A woman hurries by, spade in glove. "Her husband started their garden," remarks Dorothy. "He passed away, and she picked up where he left off."

Considering the high median age at Miles Standish, the widow's a young old person. But really, "I think we're all old people out here," says Dorothy. "Well, one gardener we got this year, he's probably the youngest. He's white. This is a nondiscriminatory garden."

The thirtyish young man shot up several spaces on the dreaded waiting list by coming to all their meetings and looking forlorn.

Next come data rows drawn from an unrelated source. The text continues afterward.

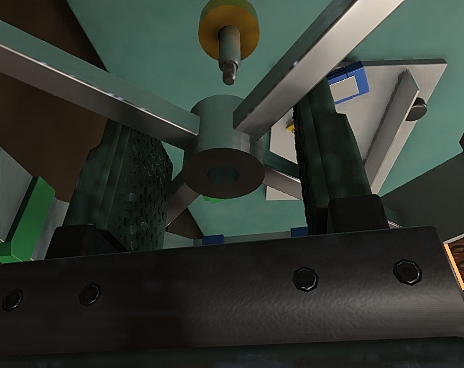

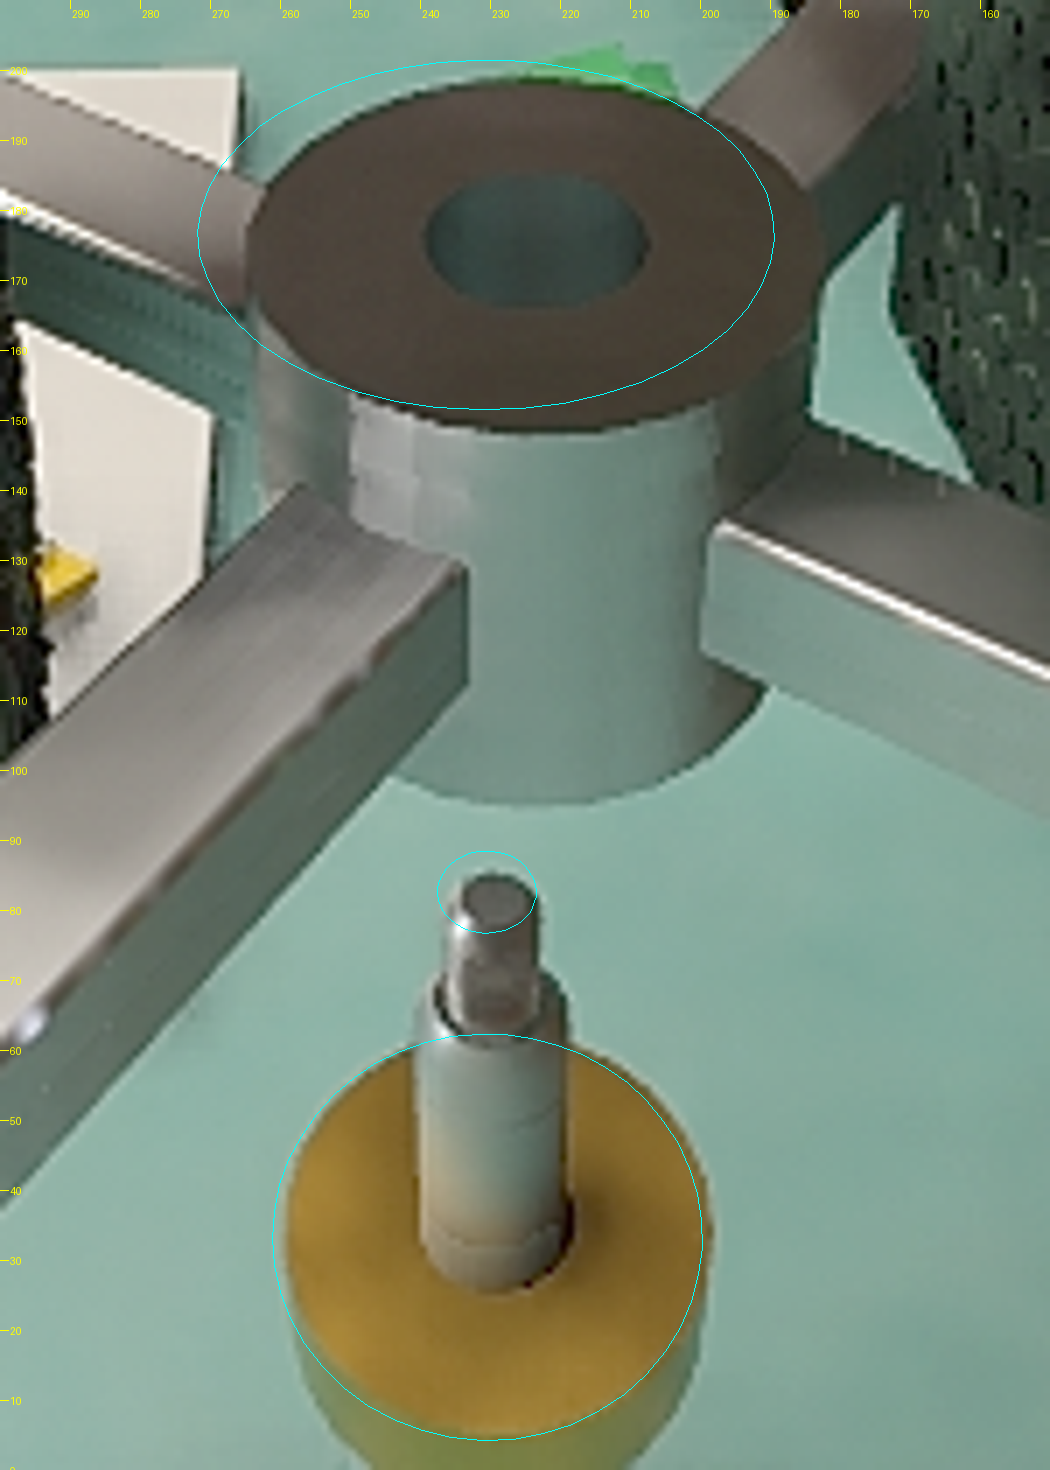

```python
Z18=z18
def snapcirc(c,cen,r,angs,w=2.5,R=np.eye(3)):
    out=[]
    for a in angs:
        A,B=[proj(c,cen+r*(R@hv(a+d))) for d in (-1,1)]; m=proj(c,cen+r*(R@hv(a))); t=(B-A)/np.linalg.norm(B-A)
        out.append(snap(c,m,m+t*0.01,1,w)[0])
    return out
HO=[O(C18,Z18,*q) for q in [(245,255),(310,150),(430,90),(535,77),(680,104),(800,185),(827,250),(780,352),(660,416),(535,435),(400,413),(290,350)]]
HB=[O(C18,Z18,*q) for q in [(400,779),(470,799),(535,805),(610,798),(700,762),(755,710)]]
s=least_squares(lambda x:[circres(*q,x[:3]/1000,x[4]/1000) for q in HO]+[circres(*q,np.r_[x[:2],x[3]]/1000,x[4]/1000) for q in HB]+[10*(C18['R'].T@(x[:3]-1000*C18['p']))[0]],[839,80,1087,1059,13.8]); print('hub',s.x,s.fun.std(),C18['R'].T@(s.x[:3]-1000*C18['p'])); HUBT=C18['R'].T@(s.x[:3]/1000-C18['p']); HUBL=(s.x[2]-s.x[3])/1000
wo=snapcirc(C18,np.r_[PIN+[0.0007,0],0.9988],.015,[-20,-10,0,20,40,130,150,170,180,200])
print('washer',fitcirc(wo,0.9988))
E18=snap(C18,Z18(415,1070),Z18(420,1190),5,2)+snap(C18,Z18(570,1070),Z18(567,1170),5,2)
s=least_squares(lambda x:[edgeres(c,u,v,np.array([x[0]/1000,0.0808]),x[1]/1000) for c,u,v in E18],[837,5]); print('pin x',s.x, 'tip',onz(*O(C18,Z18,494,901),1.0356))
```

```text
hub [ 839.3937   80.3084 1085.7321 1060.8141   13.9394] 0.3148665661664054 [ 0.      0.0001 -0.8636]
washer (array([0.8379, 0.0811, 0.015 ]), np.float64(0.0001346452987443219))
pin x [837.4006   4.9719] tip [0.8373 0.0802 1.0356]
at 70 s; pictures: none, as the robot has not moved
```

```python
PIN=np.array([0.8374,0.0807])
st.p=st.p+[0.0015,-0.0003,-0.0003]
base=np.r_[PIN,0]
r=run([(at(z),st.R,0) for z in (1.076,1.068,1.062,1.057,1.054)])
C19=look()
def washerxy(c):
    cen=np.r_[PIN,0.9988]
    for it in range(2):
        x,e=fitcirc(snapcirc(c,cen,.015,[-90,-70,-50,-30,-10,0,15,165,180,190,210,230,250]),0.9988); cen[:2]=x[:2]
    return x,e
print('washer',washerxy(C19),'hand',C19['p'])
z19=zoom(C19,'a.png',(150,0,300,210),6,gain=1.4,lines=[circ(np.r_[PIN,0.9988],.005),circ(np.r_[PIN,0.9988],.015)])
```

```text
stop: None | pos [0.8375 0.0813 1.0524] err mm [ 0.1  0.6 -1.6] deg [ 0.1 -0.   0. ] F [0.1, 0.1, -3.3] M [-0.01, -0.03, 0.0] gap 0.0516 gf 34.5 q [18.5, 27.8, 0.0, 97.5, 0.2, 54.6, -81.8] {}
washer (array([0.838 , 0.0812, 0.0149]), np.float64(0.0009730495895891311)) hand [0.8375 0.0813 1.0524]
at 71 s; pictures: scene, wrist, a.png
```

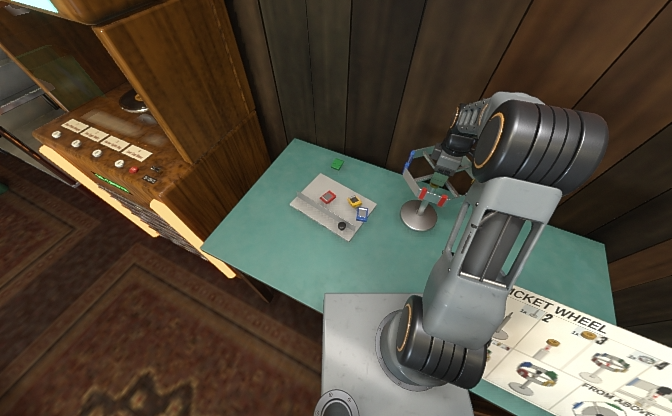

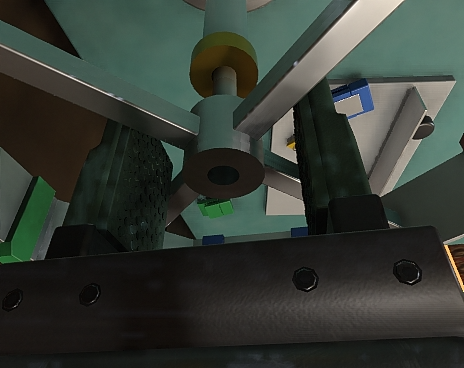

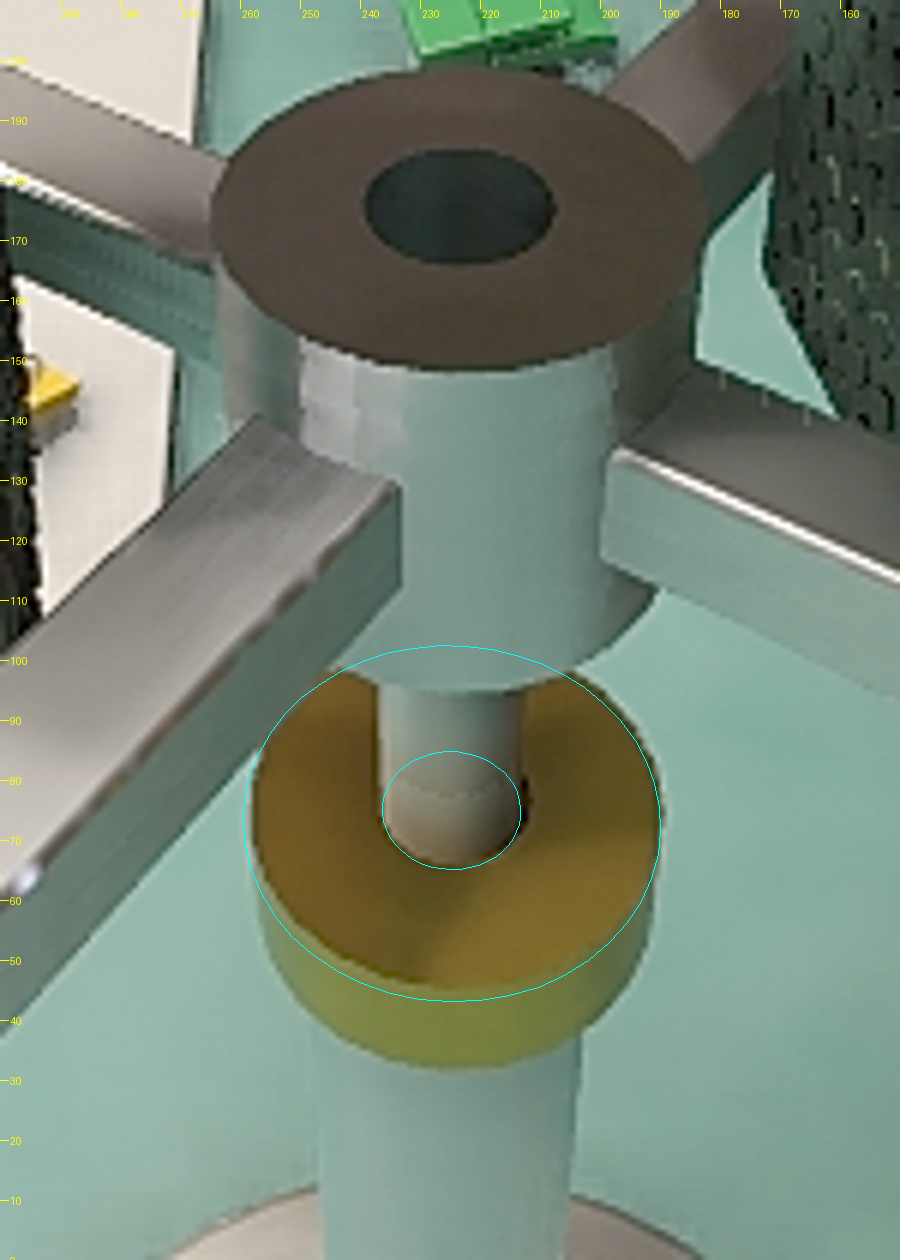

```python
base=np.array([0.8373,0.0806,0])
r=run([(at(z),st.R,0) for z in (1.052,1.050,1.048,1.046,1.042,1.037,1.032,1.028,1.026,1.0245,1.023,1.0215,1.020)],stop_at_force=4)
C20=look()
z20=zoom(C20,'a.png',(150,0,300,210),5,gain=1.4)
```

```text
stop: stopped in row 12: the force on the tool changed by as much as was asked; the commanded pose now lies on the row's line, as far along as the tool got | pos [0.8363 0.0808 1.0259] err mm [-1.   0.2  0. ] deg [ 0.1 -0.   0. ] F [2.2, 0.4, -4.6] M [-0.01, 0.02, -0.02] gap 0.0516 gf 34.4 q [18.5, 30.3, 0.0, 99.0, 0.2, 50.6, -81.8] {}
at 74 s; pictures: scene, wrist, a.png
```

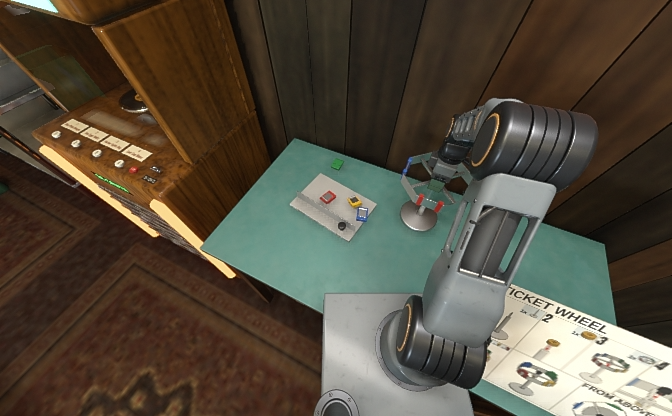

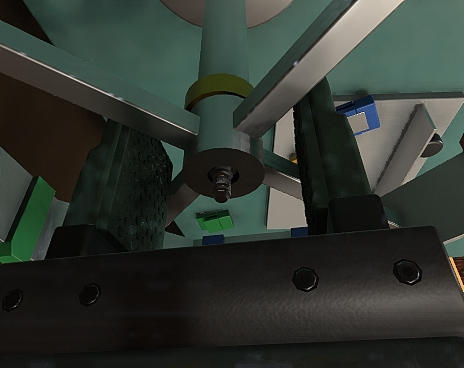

"He's sitting there and looking so sincere, and he also looked like "I don't think they wanna give me a garden,'" Dorothy says with a little laugh, referring to racial differences. "I felt like I wanted to give him a garden, so I gave him a garden. It's really nice. This guy is really doing a good job with his garden!"

They also grew fond of the janitor, Bilal Abdul al-Amin, who unlocks the gates for them at 6 each morning. So they parceled out a plot for him.

"Last year was the first time I put anything in any garden," al-Amin says excitedly. "I'm in the arms of the masters."

But those ever-helpful old-timers can get bossy, remarks Allie Jamison, who's gardened in his yard for years and recently landed a coveted plot at Miles Standish. For instance, the garden police informed him that he planted his turnips too far apart, wasting precious space.

"I was told some of the beans were too far apart, too," he sighs. "And the peppers. But I had more peppers than I needed. I have 10 or 12 plants at home, and I didn't need much more."

Land is at a premium here, and Walter Sr.'s just the man to maximize it. Always looking for an opening, he even chopped down the trees that grew along the fence, so they'd have enough sun for a little fenceline plot.

"My desire is not to stop," Walter Sr. says, his brow beaded with sweat. "If you stop, you done had it."

When somebody takes ill, the others help out, but if they're gone too long, they forfeit their garden. Betty Jefferson, Dorothy's friend and a garden leader, surrendered her plot this year, so she sits in the shade on a battered folding chair, watching the blossoms unfold.

"You can't be a leader and be somewhere every day," Betty says, noting that she's passed the shovel to five assistant garden leaders, Dorothy among them. "You gotta keep 'em moving. They are a great team. If they have any type of problems, they get together and work them out."

Dorothy's always preferred adapting over quibbling, adopting and raising her granddaughter, who's 29, and now her great-grandson, Dinard.

"He was born while my granddaughter was still home," she says of Dinard, who's now 12. "That made me play the mother role all over again." When her granddaughter moved away, intending to take the boy with her, Dorothy intervened.

"I said, "You go and make your life, and leave your child here with me.' She might not take care of him. And I'm very proud to have him."

En route to Miles, Dorothy drops off Dinard at the bus stop for summer school. But there's usually someone holding down the homestead.

"My house stays full," she says. "They're that type of grandchildren. When they come to my house, they wanna stay. Up until a few years ago, I took them to the amusement parks every summer. Sometimes I get on the rapid and take them just to the airport, so they can watch the planes."

Considering the gardeners' problems with petty vandalism, other kids could use a grandma to keep them occupied.

"Last year, some teenagers went to the devil," says Dorothy. "When we got tomatoes, they came in and decided to have a tomato war. If they wanted tomatoes for their family, we would give them some if they asked. But now we have to plant enough for us and for them to tear up." Thank heaven for the catch crop.